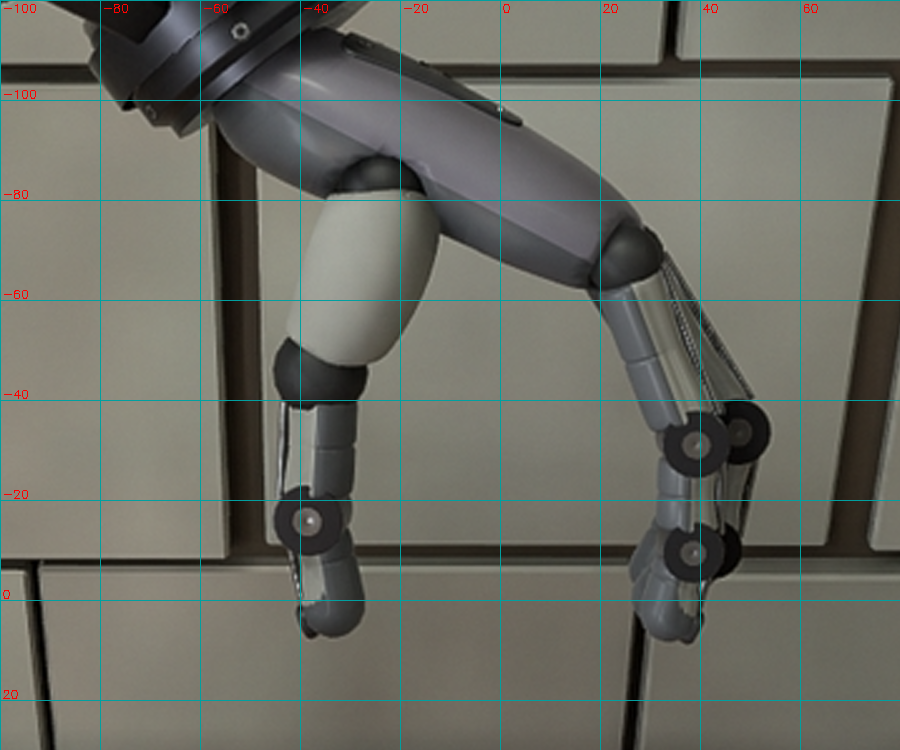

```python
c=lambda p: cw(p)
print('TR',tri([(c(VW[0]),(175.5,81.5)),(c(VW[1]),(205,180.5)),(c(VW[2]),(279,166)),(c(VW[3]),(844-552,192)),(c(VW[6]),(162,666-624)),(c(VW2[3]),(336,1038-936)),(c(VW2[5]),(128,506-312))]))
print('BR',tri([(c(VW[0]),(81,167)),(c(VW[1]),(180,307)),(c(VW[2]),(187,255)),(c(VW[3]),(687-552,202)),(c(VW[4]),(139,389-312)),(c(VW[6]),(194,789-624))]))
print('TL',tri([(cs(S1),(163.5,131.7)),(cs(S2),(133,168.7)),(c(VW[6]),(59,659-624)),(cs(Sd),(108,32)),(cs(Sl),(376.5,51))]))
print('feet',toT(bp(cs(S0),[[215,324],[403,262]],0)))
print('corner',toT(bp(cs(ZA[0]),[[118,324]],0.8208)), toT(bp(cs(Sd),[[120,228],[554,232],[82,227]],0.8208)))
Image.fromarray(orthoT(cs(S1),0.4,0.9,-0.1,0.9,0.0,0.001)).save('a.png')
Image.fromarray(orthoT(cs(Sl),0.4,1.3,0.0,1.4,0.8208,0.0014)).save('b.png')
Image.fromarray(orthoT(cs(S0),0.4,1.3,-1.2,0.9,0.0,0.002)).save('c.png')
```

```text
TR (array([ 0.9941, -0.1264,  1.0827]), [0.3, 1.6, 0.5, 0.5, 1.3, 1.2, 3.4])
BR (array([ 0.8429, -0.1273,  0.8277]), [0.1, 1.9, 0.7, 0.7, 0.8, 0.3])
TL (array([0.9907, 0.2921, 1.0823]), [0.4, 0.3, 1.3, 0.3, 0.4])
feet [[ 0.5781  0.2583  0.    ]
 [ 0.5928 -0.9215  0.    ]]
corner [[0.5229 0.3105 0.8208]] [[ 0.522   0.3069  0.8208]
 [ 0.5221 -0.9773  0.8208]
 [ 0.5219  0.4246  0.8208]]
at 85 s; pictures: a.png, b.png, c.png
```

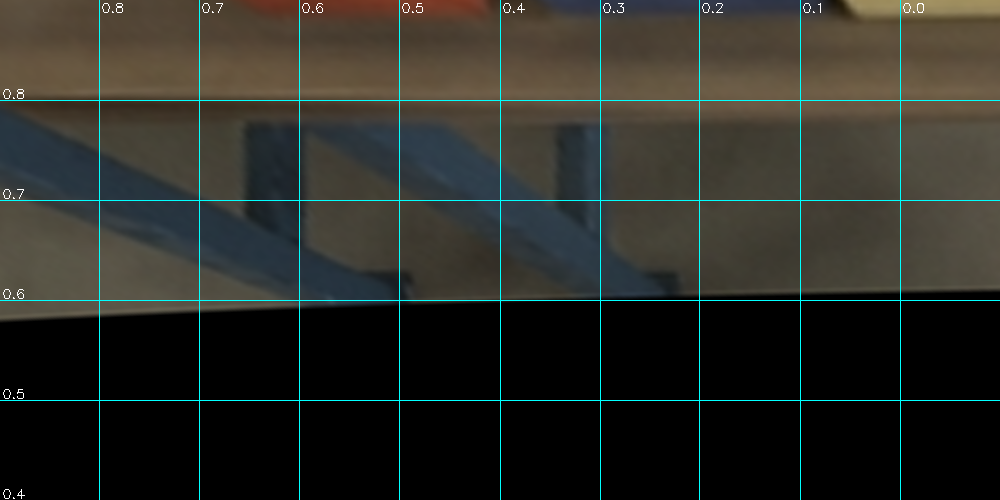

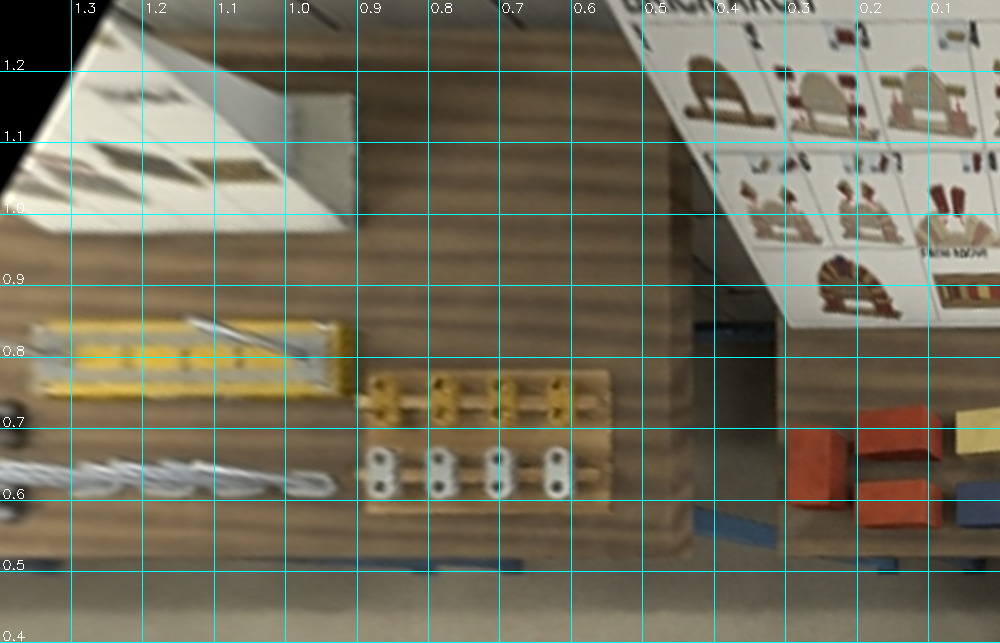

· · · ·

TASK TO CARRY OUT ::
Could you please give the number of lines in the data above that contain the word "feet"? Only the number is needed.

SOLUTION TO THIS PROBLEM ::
2